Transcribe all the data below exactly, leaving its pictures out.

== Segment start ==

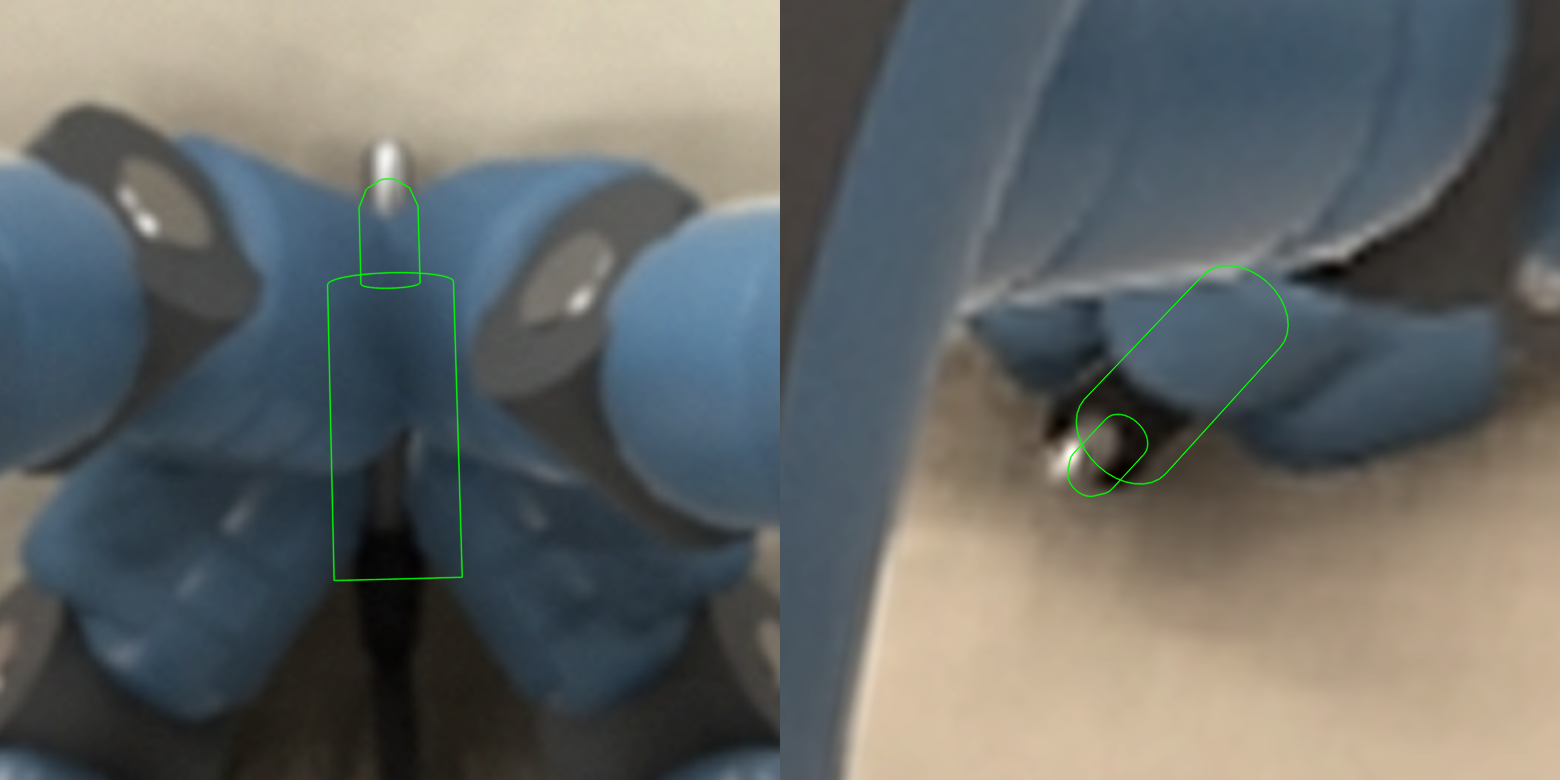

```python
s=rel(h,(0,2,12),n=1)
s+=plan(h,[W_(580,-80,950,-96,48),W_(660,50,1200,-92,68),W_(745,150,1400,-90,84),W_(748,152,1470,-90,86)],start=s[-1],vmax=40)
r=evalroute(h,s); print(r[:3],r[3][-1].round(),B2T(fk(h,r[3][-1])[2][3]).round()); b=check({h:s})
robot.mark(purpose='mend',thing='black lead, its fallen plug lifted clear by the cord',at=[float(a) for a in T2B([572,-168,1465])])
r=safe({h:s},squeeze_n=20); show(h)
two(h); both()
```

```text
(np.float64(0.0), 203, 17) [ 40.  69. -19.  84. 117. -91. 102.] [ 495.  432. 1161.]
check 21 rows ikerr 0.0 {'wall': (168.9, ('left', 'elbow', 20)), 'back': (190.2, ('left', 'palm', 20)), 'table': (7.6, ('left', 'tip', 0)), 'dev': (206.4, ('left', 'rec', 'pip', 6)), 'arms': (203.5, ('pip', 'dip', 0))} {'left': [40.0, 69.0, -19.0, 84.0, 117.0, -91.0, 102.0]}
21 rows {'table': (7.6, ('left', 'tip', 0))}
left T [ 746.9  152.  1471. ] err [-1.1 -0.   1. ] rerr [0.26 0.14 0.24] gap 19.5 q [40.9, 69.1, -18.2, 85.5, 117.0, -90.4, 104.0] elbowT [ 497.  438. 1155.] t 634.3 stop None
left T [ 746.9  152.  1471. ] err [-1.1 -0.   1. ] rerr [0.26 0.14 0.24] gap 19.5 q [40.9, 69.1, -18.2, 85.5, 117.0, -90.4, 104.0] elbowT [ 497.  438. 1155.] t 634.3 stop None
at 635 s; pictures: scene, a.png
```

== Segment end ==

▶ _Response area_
```python
s=rel(h,(0,2,12),n=1)
s+=plan(h,[W_(580,-80,950,-96,48),W_(660,50,1200,-92,68),W_(745,150,1400,-90,84),W_(748,152,1470,-90,86)],start=s[-1],vmax=40)
r=evalroute(h,s); print(r[:3],r[3][-1].round(),B2T(fk(h,r[3][-1])[2][3]).round()); b=check({h:s})
robot.mark(purpose='mend',thing='black lead, its fallen plug lifted clear by the cord',at=[float(a) for a in T2B([572,-168,1465])])
r=safe({h:s},squeeze_n=20); show(h)
two(h); both()
```

```text
(np.float64(0.0), 203, 17) [ 40.  69. -19.  84. 117. -91. 102.] [ 495.  432. 1161.]
check 21 rows ikerr 0.0 {'wall': (168.9, ('left', 'elbow', 20)), 'back': (190.2, ('left', 'palm', 20)), 'table': (7.6, ('left', 'tip', 0)), 'dev': (206.4, ('left', 'rec', 'pip', 6)), 'arms': (203.5, ('pip', 'dip', 0))} {'left': [40.0, 69.0, -19.0, 84.0, 117.0, -91.0, 102.0]}
21 rows {'table': (7.6, ('left', 'tip', 0))}
left T [ 746.9  152.  1471. ] err [-1.1 -0.   1. ] rerr [0.26 0.14 0.24] gap 19.5 q [40.9, 69.1, -18.2, 85.5, 117.0, -90.4, 104.0] elbowT [ 497.  438. 1155.] t 634.3 stop None
left T [ 746.9  152.  1471. ] err [-1.1 -0.   1. ] rerr [0.26 0.14 0.24] gap 19.5 q [40.9, 69.1, -18.2, 85.5, 117.0, -90.4, 104.0] elbowT [ 497.  438. 1155.] t 634.3 stop None
at 635 s; pictures: scene, a.png
```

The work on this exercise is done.